Иван Федорович убегал от самого себя. Он спотыкался в сугробах рыхлого снега, натыкался на решетки густо-наставленных памятников и крестов. За мавританской часовней он приостановился: кто-то захлебывался и судорожно плакал отрывистыми, хватающими за душу стонами. Спиною к часовне, подле памятника с урной стоял, быть может, нищий на костылях. У него не было ног, издали костыли казались не в меру высокими и тело его конвульсивно раскачивалось от бурных рыданий.

— Хацкель! — крикнул Иван Федорович, поспешно подходя ближе.

Тот взглянул сквозь слезы, слегка испуганно.

— Хацкель… Боже мой… какое несчастье…

Иван Федорович не помнил, что говорил.

Хацкель испугался больше прежнего.

— И вы здесь, Хацкель? Не бойтесь: я знаю вас, мне Алексей Петрович говорил. Он мой друг…

Слезы опять потекли из воспаленных глаз Хацкеля, беспорядочно теряясь в бороде.

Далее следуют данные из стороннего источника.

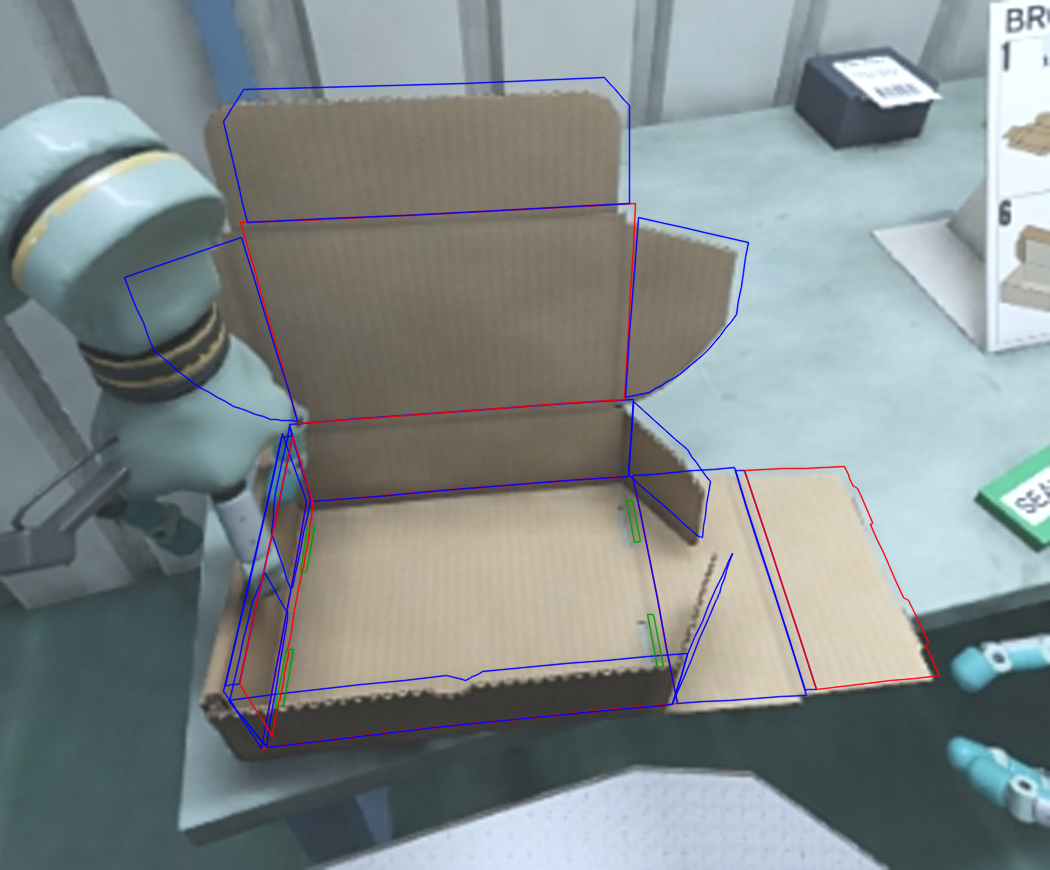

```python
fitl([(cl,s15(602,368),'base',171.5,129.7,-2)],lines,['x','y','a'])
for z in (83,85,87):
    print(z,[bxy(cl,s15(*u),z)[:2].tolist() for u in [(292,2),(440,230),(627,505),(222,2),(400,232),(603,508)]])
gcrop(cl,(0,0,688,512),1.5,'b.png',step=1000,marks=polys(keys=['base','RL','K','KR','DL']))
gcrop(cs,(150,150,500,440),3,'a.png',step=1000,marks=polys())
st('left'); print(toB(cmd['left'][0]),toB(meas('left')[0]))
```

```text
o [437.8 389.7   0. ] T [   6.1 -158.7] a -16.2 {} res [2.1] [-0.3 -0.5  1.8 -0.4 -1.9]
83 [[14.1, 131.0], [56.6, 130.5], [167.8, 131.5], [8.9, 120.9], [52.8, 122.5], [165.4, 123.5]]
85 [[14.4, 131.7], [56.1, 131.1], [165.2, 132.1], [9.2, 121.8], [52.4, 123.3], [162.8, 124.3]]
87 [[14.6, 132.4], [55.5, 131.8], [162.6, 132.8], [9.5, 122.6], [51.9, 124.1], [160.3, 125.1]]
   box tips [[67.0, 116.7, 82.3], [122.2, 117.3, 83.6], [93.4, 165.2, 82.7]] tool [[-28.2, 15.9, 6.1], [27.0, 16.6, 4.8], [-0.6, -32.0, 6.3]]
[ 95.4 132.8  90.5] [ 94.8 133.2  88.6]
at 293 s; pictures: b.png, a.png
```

— Вы… друг его? — переспросил Хацкель, задыхаясь. — Он мне лучше друга. Я как послышал, что уже господин Трачевский… что его не стало… О-ох! Вы знаете, какой он человек был? Вы не знаете… Это был такой человек… такой… Другого такого нету… У него сердце было… большое… О-ох, жизнь!

Хацкель ударил себя в грудь и снова задвигался всем телом на своих высоких костылях.

Иван Федорович отвернулся.

— Что распускаетесь? Возьмите себя в руки, — сердито сказал ему Дементьев.

После совершения обряда Иван Федорович не сразу уехал с кладбища. Он еще раздавал мелочь на чаи, разговаривал с представителем от похоронного бюро, оделял надоедливых нищих, расплачивался и благодарил. Дементьев ждал его. Они видели, как рабочий пронес к могиле «временный» белый крест с жестяной дощечкой и надписью прописными буквами: Алексей Петрович Трачевский.

— Finis, значит, — заметил Дементьев. — Крест эмблема окончания. Едем теперь к Елизавете Захаровне

— Нет, я не поеду.

— Что та-ко-о-е?

— Не могу я. Ей Богу, нельзя… Мне необходимо туда, к Трачевской. Я и вас хотел пригласить…

— Еще чего?

— Одна ведь она? Вы же видели: почти не подошел никто?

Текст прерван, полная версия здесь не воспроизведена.